То, что рукопись Локтева оказалась у меня, — вещь почти невероятная, и я иногда думаю, что это судьба. В каком-нибудь масштабе существует и судьба.

Мы переехали из Москвы, когда Тракторный только строился. Поселок начали с севера, вдоль железной дороги «Москва–Брест». Работали пленные немцы, их охраняли солдаты. Уже стояло полсотни двухэтажек, квартал трехэтажек, в каждой комнате — по семье. Во дворах между домами грудились сарайчики, в них держали кабанов, откармливали картофельной ботвой, закалывали обычно к Новому году, когда кончался корм.

В то лето у самого заводского забора собирали корзины маслят, лисичек и боровичков, кульки земляники, бидоны черники и большие мешки лесных орехов.
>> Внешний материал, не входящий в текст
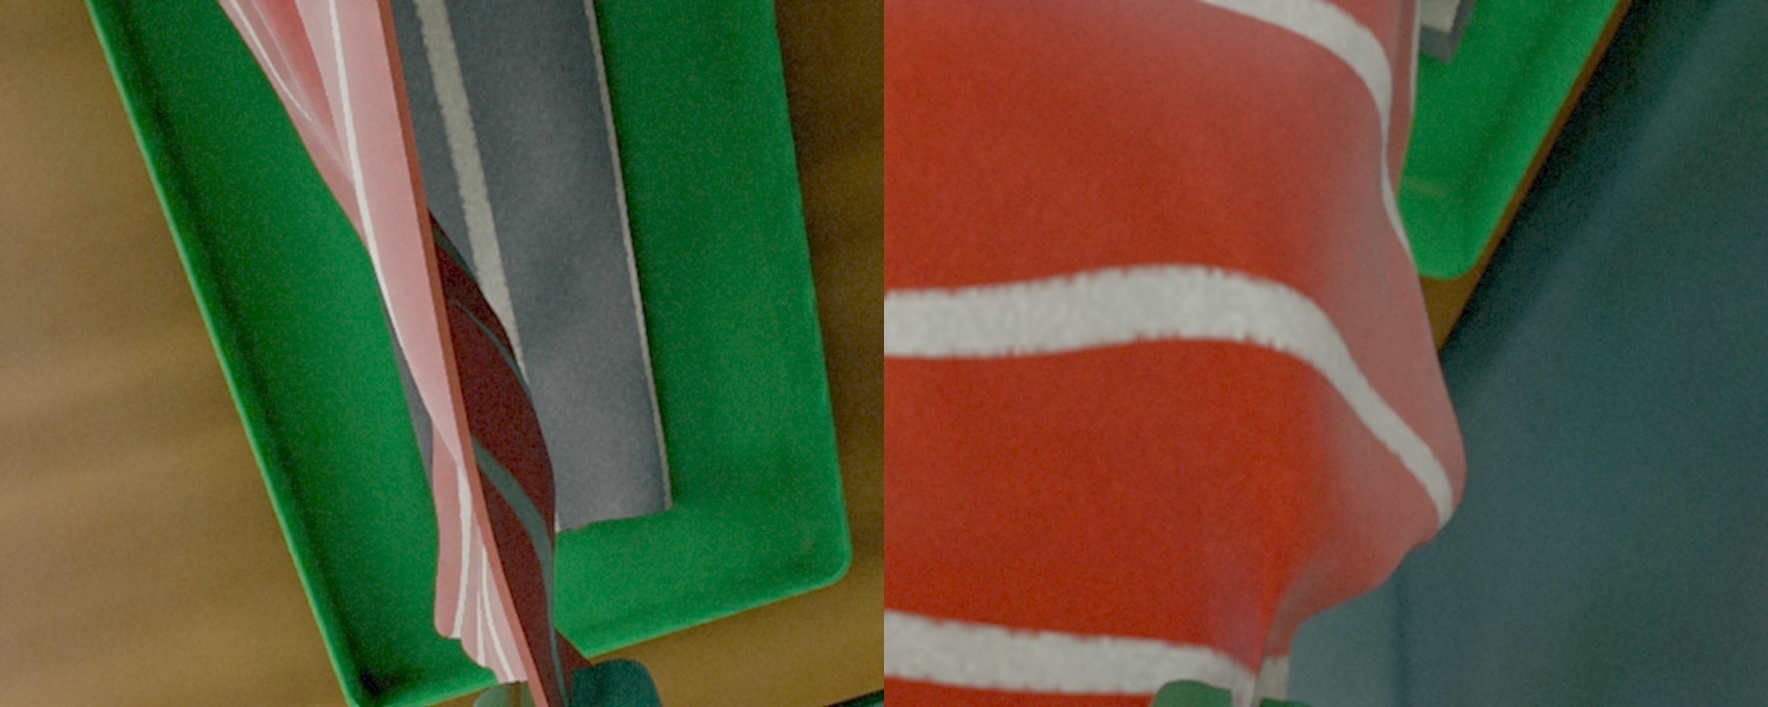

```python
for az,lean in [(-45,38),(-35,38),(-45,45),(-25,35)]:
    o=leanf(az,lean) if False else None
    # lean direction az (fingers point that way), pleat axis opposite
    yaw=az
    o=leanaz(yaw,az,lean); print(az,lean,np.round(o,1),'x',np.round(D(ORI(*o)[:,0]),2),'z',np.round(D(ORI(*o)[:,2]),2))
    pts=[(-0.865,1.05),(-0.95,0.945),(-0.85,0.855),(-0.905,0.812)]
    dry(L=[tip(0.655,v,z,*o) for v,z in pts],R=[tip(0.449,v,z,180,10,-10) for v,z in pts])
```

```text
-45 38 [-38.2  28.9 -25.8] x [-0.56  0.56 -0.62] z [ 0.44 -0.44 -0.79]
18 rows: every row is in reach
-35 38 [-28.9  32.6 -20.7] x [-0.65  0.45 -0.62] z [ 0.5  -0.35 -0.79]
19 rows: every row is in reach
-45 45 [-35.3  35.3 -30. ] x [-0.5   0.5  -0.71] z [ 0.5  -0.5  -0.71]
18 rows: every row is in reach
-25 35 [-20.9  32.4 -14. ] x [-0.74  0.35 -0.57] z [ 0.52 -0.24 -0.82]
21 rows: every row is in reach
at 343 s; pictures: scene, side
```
Чтобы сорвать орехи, нужно было пригнуть к земле гибкий ствол, для этого мальчишки карабкались по стволам, перехватывая их руками, как при залезании на шест, болтая свободными ногами, пока под тяжестью тела ствол не сгибался, и тогда его с земли удерживали за ветки одной рукой, обрывая другой рукой орехи в мягкой зеленой кожуре. Иногда стволы не гнулись, а ломались. Из гладких веток в палец толщиной получались хорошие луки и стрелы. Надрезанная ножом кора снималась легко, как кожура вареной картошки, иногда — зубами. Под ней обнажалась блестящая белая древесина, обильно покрытая горьким, замечательно пахнущим соком. Сок тут же загустевал, превращаясь в молочную пленочку, терпкую на вкус, утоляющую жажду. Губы мальчишек всегда горчили.
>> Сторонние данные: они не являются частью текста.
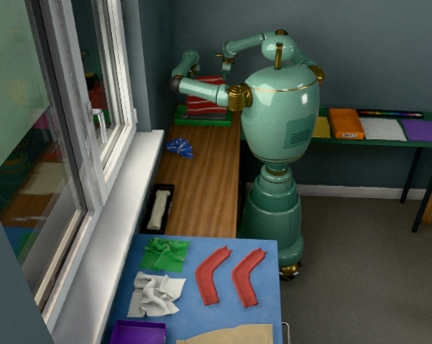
Точно так же однажды, сразу после войны, взобравшись по стволам к верхушкам, пригнули к земле две осины. К ним привязали предателя родины, немецкого старосту, не успевшего убежать с немцами, и отпустили стволы. Об этом рассказывал сосед, бывший партизан. Много лет спустя это использовал режиссер Салтыков в своем фильме «Бабы». Но у Салтыкова не было того, что мне запомнилось в рассказе бывшего партизана: староста кричал, что он советский разведчик, выполнявший секретное задание.

Я запомнил, потому что часто думал: а вдруг староста не врал?

На пустырях из суглинка и сора торчало железо войны, какой-нибудь трак, искореженный коленвал, ржавая шестеренка или другая танковая деталь, а уж, ракетниц, неразорвавшихся гранат, ржавых мин и гильз всех калибров было множество. Когда ковш экскаватора или нож бульдозера на новостройке натыкались на торчащий из земли снаряд или стабилизатор бомбы, вызывали саперов, и те, отогнав и заставив припрятаться по укрытиям детей и зевак, взрывали опасный предмет. Мальчишки всегда старались остаться поближе, рядом с саперами.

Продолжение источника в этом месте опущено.